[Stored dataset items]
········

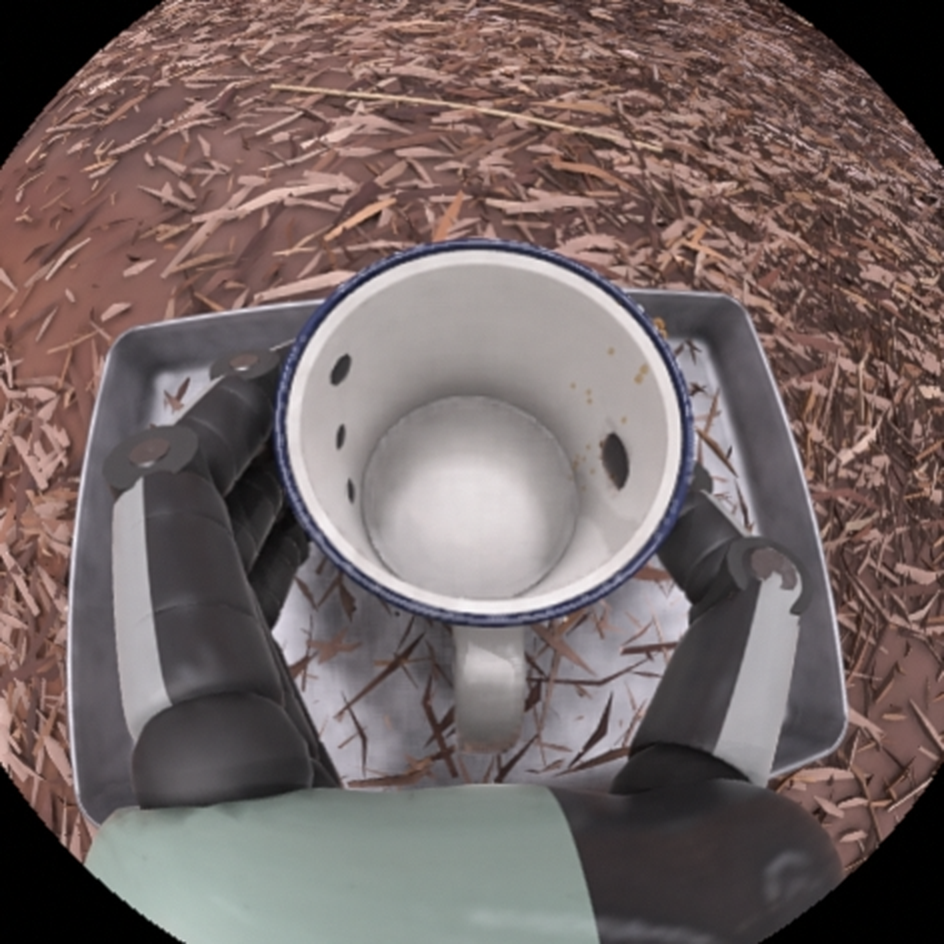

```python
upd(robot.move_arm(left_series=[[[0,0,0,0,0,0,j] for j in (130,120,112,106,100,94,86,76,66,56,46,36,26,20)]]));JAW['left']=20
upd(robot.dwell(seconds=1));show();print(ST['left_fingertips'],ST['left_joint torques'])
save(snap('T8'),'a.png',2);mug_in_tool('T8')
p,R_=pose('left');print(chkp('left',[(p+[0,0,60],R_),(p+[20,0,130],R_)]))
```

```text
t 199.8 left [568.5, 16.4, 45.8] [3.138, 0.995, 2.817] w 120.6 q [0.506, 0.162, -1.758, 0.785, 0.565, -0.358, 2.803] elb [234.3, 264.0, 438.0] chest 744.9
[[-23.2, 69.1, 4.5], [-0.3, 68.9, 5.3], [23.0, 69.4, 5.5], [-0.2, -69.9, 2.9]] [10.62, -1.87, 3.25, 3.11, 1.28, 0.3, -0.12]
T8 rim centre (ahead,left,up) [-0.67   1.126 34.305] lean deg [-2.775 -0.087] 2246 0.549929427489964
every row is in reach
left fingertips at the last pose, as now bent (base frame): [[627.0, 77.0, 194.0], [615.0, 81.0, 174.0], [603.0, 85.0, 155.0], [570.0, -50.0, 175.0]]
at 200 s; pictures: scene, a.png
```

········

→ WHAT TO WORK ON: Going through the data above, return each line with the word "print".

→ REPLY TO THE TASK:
upd(robot.dwell(seconds=1));show();print(ST['left_fingertips'],ST['left_joint torques'])
p,R_=pose('left');print(chkp('left',[(p+[0,0,60],R_),(p+[20,0,130],R_)]))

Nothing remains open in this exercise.